Common Triggers for CRA Reviews
Learn the most common triggers for CRA reviews and how to avoid them. Understand what flags your tax return and steps to stay compliant with the Canada Revenue Agency.
12/2/20252 min read


Common Triggers for CRA Reviews: What Canadians Should Know
When you file your taxes, you expect the process to go smoothly. But sometimes, the Canada Revenue Agency (CRA) decides to take a closer look. A CRA review doesn’t always mean you did something wrong—however, certain situations and filing patterns can increase the chance of being selected.
In this article, we break down the most common triggers for CRA reviews and how you can reduce your risk with proper documentation and accurate reporting.
1. Large or Unusual Changes Compared to Previous Years
The CRA compares your tax return with your past filings. If something stands out, it may prompt a review.
Common examples include:
A sudden spike in income
A large drop in reported income
Significant increases in deductions or credits
New types of claims you’ve never filed before
Consistency matters.

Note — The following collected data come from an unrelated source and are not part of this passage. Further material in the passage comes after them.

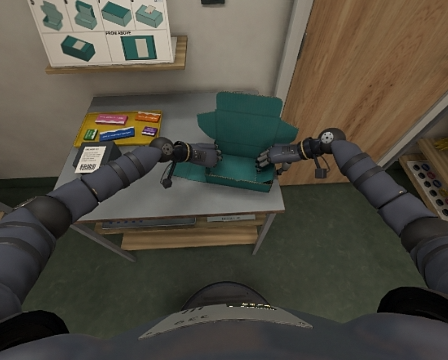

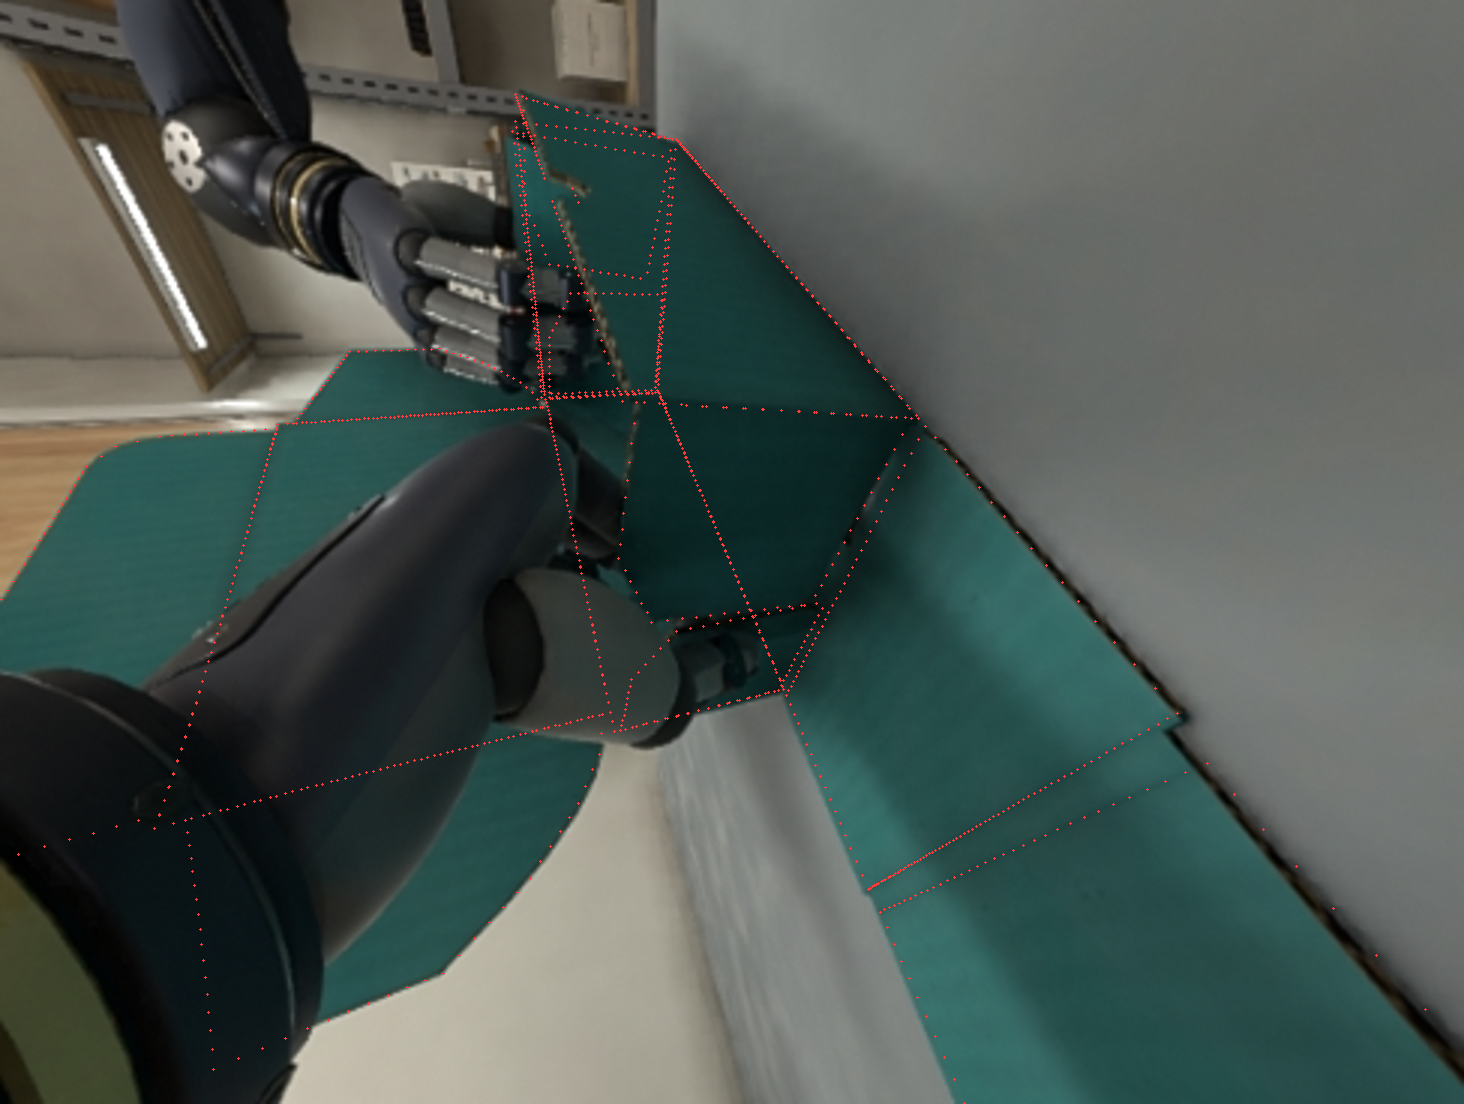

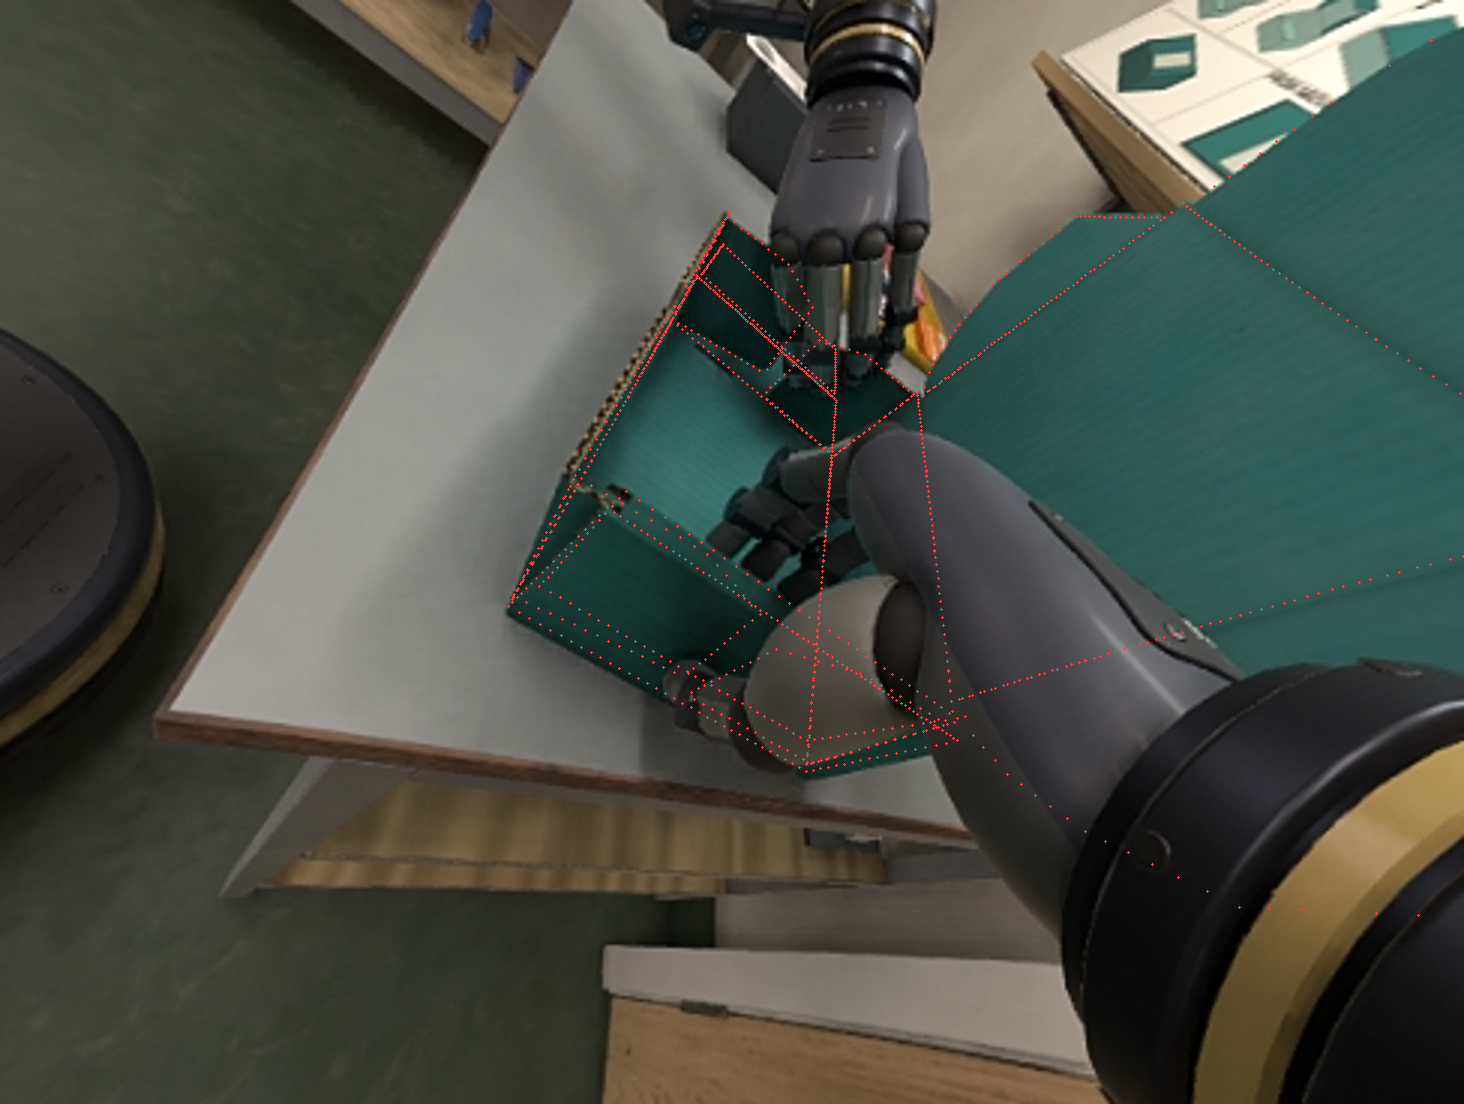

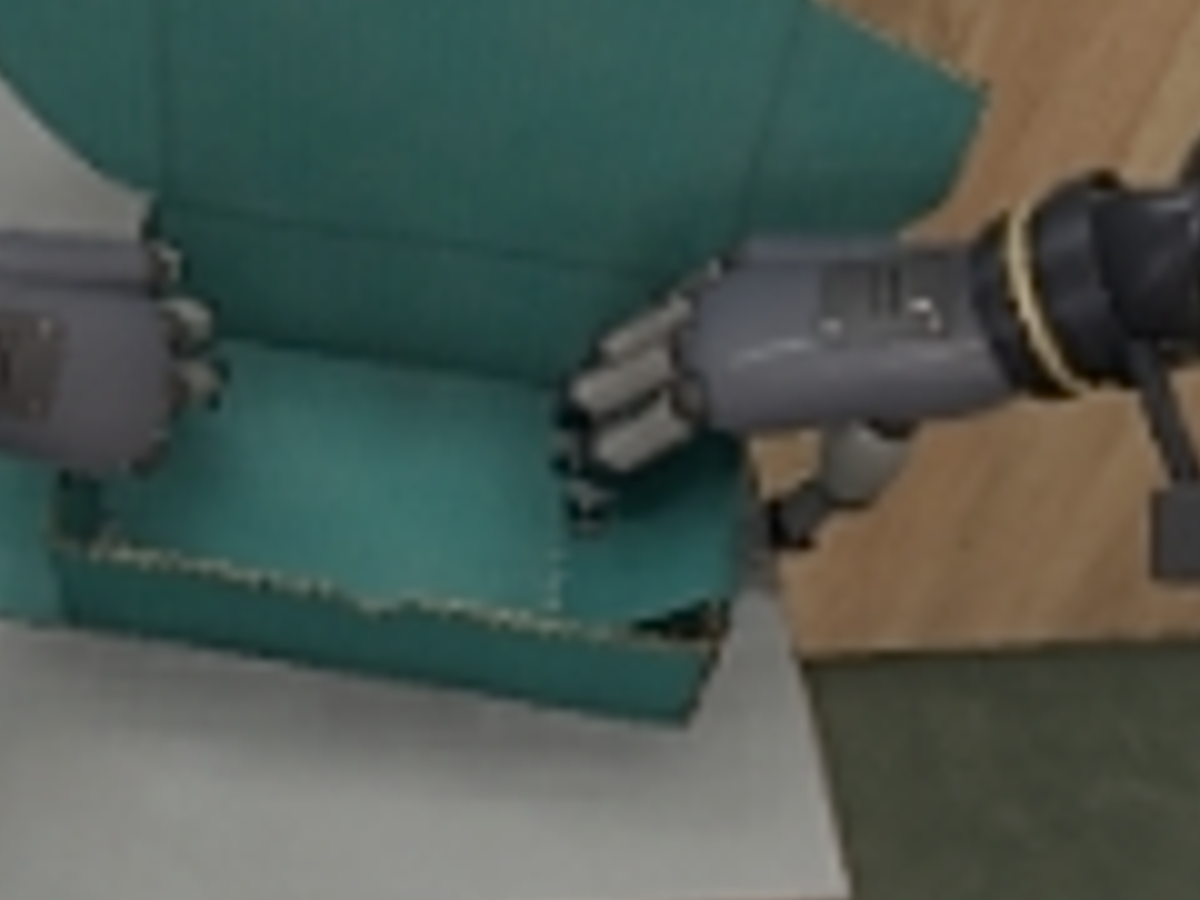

If you have legitimate changes, always keep supporting documents.
2. High Claims for Deductions or Credits
The CRA pays special attention to unusually high claims, especially for deductions that are commonly misused.
Areas often reviewed:
Employment expenses
Medical expenses
Tuition credits
Moving expenses
Business-related deductions
If your claims fall far above average, expect the CRA to ask for receipts or proof.
3. Self-Employment Income and Business Expenses
Individuals who run a business or do freelance work are more likely to be reviewed. The CRA wants to ensure business expenses are legitimate and reasonable.
Red flags include:
High expense-to-income ratio
Claiming personal expenses as business expenses
Cash-based businesses
Missing invoices or unclear bookkeeping
Good recordkeeping is essential if you’re self-employed.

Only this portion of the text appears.